Lesbian Cougar Story
Lesbian Cougar Story, c’est une histoire de désirs réciproques et de corps qui s’emmèlent, une histoire de deux femmes attirées toujours plus loin dans l’exploration non seulement de l’autre mais aussi et surtout de soi. Enfin, « histoire » n’est peut-être pas le terme adéquat de leur relation : « l’une résume leur passion à du sexe, quand l’autre voudrait la transformer en histoire » (quatrième de couverture).
Lolita, que la narratrice surnomme ainsi à la fois à cause de leur « abyssale différence d’âge » (p. 11) et parce que la jeune femme termine toutes ses phrases par « Lol », est psychologue de métier et « une ancienne grosse devenue mince grâce à l’opération nommée sleeve » (p. 15) :
Elle m’implante dans son existence quelques mois seulement après ce nouveau physique, cette nouvelle identité de femme. J’emploie exprès le verbe « implanter », car en quelque sorte je fais partie à ce moment-là de sa vie du traitement post-opératoire découlant de la sleeve. Elle me choisit pour apprendre à découvrir puis maîtriser les émois de sa chair nouvellement modelée par la minceur (p. 15-16).
La narratrice, qui se présente dès le départ comme étant « Martine Roffinella, écrivaine, lesbienne, coutumière des relations amoureuses chaotiques et ratées, où de préférence je laisse un maximum de plumes » (p. 12), tombe amoureuse de cette jeune femme qui s’est introduite dans sa vie de solitude, ponctuée de sorties avec le chien qui s’appelle Lechien.
Quand Martine signe, « c’est par un simple « m » donc Lolita [l]’a surnommé m » (p. 13). Vite, ce m prend la place de Martine, la remplace en quelque sorte :
Au début de ma relation avec Lolita j’ai pourtant cru que derrière cette façon de m’appeler résidait une petite source poétique cachée – « m », « aime ». Quand elle me lançait m j’entendais aime, et oui j’avoue que cela me faisait un bien fou (p. 14).
Martine, ou plutôt m, « cherche à inscrire cet épisode de [s]a vie dans une histoire plus globale » (p. 67). Dans un très beau chapitre, elle compare leur amour à celle décrite par Yann Andréa pour Marguerite Duras dans Cet amour-là : « Ils avaient 38 années d’écart.
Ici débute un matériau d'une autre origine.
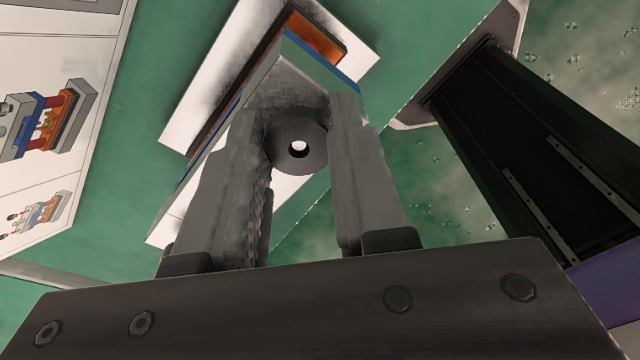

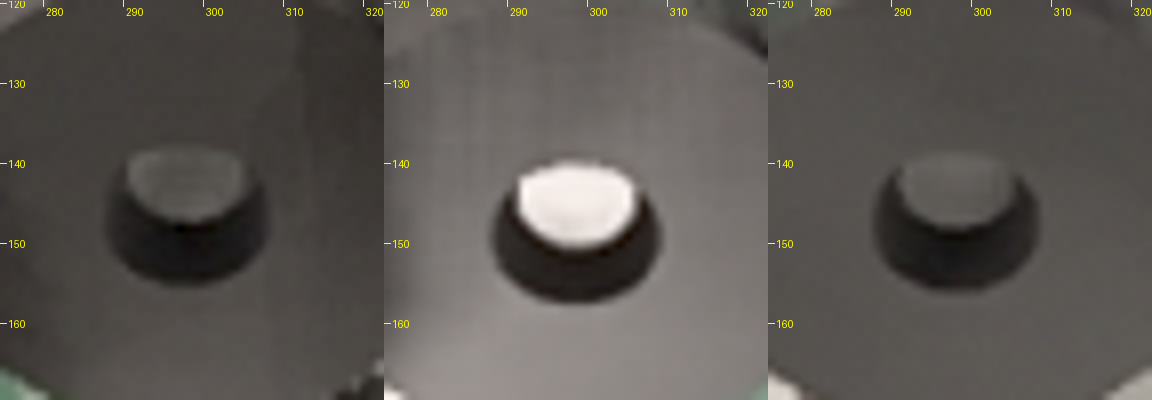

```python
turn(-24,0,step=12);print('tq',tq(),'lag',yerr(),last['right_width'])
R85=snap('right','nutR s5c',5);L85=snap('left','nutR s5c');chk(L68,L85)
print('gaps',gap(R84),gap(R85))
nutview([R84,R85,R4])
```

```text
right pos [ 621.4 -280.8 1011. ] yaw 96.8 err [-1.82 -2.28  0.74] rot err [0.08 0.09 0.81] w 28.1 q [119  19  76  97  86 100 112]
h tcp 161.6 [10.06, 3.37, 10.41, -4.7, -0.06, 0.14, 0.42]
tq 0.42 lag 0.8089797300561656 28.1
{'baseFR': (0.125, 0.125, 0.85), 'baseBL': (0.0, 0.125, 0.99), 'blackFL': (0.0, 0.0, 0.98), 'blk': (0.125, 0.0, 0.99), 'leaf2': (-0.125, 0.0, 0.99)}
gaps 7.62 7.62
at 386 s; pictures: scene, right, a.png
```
Elle est morte en 1996, il est mort en 2014. Ils ont vécu seize années d’amour » (p. 84). Lolita n’est pas du tout du même avis et rétorque « Duras et compagnie je m’en fiche, on profite et point barre » (p. 87).
Le choc des cultures (musical, littéraire et, en particulier, langagier) est rendu avec justice dans ce livre où l’auteur prend autant de plaisir à puiser dans les sept arts que de décrire avec maints détails visuels, olfactifs, sensitifs les rencontres jouissifs entre les deux amantes.
Bien plus qu’un simple récit érotique, ce livre nous offre une réflexion sur la passion, il chante les louanges des cinq sens et il invite à réfléchir sur les relations humaines telles qu’elles sont et telles qu’elles pourraient être.